Sussex Wildlife Trust

An Ocean Oversight                                                               December 2025

By Kerry Williams: Communications Officer – Conservation, Sussex Wildlife Trust

December has a real indoors vibe. Short days, finishing work in the dark and inconsistent weather doesn’t exactly motivate us to get out, even if we know it’s good for us. This poses a challenge for connecting with wildlife, which we know can increase people’s desire to protect the natural world. Despite many species hibernating or migrating, there is still so much to see. To throw yourself in at the deep end, I encourage you this winter to explore our beautiful Sussex coast.

That said, in reviewing my parish magazine articles of this year, I realise I’ve not included any marine species. This is awkward. If our marine team find out they’ll be livid. But also, we work hard to connect people with blue spaces, promote the value and wonder of the ocean and fight for its protection, so how could I have overlooked it?

The marine environment has long since suffered from a lack of attention in the conservation world and beyond. At the risk of sounding like I’m defending myself, in a way it’s understandable. We’re terrestrial mammals, desperately under-resourced for the aquatic. We seek warmth, dryness, a firm foundation underfoot, and can align more easily with perils of the warm-blooded – and things with a face.

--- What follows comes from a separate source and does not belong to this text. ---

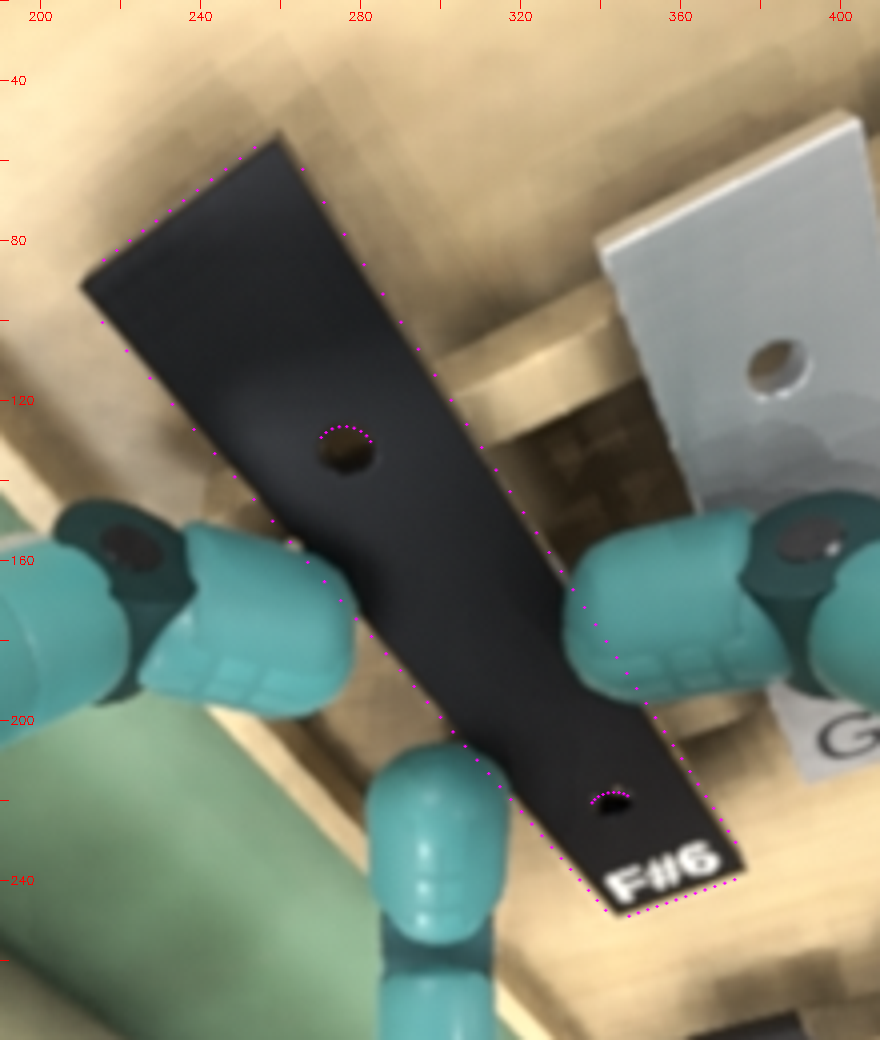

Many of us value coastal connections; beach trips, swimming, travel to warmer waters. But our oceans are not a luxury. They are a lifeline. A critical feature of our ecosystem, which we and all other life on earth could not survive without. Our disconnect with the ocean environment is contributing to its demise, and we must turn it around.

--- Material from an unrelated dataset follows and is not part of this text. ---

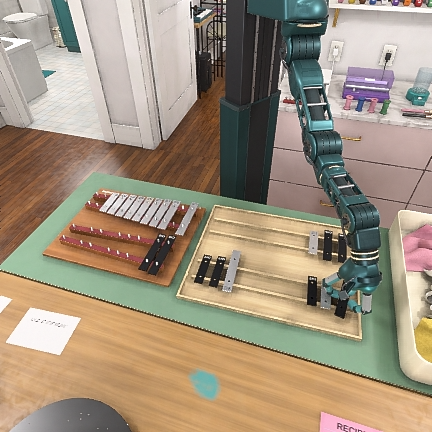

There is something fascinating about the unknown of the big blue, and once you start to investigate, you realise how truly epic it is. Although much is out of sight from land, the diversity of healthy UK waters has such colour and vibrancy, from royal blue Lobsters to 90s-neon Corkwing Wrasse, and other-wordly nudibranchs.

In winter it’s wild. The drama of furious waters, crashing waves and freezing sea-spray. Watching, huddled in layers, a freezing cold nose and the promise of an after winter-walk’s too-hot-yet chips. Heading to the water’s edge for stone-sprinkled sand and shell treasure discoveries. And there’s nothing like a stomp along a windswept beach to galvanise a slumped after-Christmas-dinner bunch.

So, this December, why not skip a shopping trip, dodge the odd social occasion, push that deadline. Instead, head to the sea. And I’ll submit many a marine article in 2026. Promise.